In the process of reflecting on these new ways of seeing, scientists as well as thinkers noticed that these new Western ideas and awarenesses somehow matched with “old” Eastern ways of thinking and seeing the way things are in the world.
This for me enriching and exciting project is to show how these same fresh ideas, which we find in contemporary physics and in Buddhism and Daoism, are in the writings of Greek thinkers. It is my sense that uncovering these fresh ideas of Greek thinking – bringing them out of hiding – will be useful and beneficial to us today. Finding these words and thoughts – (a) within our own historical unfolding and (b) expressed by Western thinkers at roughly the same time as Buddhism – sheds light on how things “started” in the early days of Western thinking. This light was first shed by Nietzsche and became more pronounced in Heidegger’s turning to the early Greeks. Heidegger’s work opens up the possibility that I, after Heidegger, can engage in this writing project. This light provides a fresh and radiant way of seeing the world and of living-well. From Rilke’s “Archaic Torso of Apollo” at the front of this book:
Else this stone … would not be bursting at the seams
like a star: for there is there no pose
that does not see you.
You must change your life.
From “The Greek Words That Say Beyng as Radiant Emptiness,” page 175:
The primary Greek words that we will focus on are words that say this radiant emptiness that belongs to the question of being. The nondual, no-form dynamic of movement, becoming, change – within beyng as radiant emptiness.
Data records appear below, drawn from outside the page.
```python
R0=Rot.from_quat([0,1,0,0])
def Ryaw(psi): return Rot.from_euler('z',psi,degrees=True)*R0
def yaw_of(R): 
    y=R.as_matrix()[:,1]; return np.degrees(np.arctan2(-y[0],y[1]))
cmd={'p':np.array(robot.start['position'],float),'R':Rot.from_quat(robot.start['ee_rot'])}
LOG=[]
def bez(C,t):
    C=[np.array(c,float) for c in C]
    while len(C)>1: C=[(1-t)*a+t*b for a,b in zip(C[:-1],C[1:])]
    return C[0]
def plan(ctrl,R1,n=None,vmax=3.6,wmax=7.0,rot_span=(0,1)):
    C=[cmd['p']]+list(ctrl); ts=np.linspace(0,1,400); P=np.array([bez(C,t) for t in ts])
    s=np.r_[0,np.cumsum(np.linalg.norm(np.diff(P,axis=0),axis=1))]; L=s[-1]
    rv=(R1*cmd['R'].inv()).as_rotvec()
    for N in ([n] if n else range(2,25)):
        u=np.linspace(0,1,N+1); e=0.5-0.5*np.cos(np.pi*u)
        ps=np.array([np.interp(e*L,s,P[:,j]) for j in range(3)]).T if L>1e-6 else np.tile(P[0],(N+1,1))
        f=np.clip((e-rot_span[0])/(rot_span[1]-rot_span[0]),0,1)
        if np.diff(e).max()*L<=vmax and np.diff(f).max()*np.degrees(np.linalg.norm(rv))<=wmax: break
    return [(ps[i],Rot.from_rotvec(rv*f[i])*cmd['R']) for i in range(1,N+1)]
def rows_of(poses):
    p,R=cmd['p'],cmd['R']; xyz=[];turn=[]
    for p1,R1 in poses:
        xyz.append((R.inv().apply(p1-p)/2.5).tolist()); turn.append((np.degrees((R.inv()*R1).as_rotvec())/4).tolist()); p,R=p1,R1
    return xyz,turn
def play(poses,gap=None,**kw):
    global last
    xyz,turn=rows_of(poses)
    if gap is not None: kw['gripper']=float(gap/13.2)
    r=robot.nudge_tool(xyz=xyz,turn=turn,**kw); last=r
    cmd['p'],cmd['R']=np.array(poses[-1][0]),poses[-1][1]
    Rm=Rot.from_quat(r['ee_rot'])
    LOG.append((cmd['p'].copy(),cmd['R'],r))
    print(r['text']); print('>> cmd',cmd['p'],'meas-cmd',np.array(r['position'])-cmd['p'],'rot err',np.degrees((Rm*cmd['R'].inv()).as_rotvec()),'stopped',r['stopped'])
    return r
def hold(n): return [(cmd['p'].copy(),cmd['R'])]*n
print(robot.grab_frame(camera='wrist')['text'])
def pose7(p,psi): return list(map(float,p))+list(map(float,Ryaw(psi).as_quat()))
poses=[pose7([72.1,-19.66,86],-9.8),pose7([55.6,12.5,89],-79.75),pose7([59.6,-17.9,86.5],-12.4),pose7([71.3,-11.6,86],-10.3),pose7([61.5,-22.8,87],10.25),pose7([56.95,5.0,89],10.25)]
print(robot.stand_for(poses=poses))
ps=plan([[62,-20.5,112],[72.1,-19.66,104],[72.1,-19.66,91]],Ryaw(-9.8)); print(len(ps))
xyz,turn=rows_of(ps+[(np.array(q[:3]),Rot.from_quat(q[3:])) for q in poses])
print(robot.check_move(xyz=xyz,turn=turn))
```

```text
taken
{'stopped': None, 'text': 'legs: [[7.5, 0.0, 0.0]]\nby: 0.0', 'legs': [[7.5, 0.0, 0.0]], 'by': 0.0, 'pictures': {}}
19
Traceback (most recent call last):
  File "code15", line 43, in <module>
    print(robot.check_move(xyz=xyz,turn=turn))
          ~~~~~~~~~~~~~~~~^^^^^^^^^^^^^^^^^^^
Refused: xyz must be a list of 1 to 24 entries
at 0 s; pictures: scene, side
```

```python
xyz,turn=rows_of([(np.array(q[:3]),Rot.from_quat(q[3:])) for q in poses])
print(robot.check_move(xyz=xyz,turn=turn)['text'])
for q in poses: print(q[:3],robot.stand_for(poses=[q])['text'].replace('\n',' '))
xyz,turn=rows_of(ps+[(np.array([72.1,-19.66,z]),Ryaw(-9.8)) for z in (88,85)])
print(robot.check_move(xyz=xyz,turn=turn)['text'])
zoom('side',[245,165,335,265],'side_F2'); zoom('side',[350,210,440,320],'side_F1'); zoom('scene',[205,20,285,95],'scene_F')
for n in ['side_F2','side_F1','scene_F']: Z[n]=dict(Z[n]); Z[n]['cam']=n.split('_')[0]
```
These key Greek words say beyng as radiant emptiness – what is no-thing whatsoever but emerges, what is no-thing whatsoever even as it is at work, what is no-thing whatsoever even as we can experience it:
ἄπειρον, ἀλήθεια, ἐόν, φύσις, λόγος, ψύχη, νόος-νοῦς.
We will look at each one of these Greek words, following the three steps outlined above: the traditional-inherited ways versus the refreshing and retrieving ways, Heidegger’s reading and my own gathering. We will show how Heidegger’s reading of these Greek words, in their originary saying and showing, takes us from the traditional and inherited ways of thinking and saying to the refreshing and retrieving possibilities in the words and their saying. Then we see what we can learn and open up to after – following along with – Heidegger.
From “Saying Consciousness to Saying Awareness,” page 298-9:
Clarifying the view. Since what I write here about awareness stems from how I see things at this point in my life of thinking – and is quite unusual for a “work of philosophy” – it behooves me to explain the “clearing” in which I do this reading. Thus I will now offer some comments and ruminations – including some repetition – on what I have just worked through. This highlights the key dimensions of the dynamic awareness.
- Central to the awareness dynamic is how it shows the one-ing of human awareness and the all-pervading “beyond human” awareness.
- This one-ing, no-thing and no-form dynamic of timeless awareness is also found and said in the field of energy in quantum physics, the dao and the buddha min
- Awareness is nondual and no-thing radiant openness.
- Our human awareness in time is nondually a part of – or inherently belonging to – the timeless, formless awareness of radiant emptiness reaching beyond humans, aka beyng or dao or buddha mind.
- We who are in time can experience and think and say this timeless awareness. This simultaneous knowing awareness of the awareness of radiant emptiness is freeing, enriching, opening, full awareness-emptiness (cf. GA 65:221-4). It is the “dynamic unfilledness” as an “open expanse of possibility” (GA 7, 170). To quote Heidegger:
The “empty,” not as what comes with a lack and its distress, but rather the distress of being-reserved, which in itself is the throwing open that is a breaking open and starting of something – the grounding-attuning of the originary belonging-together.
(GA 65, 381-382)
This emptiness is above all awareness.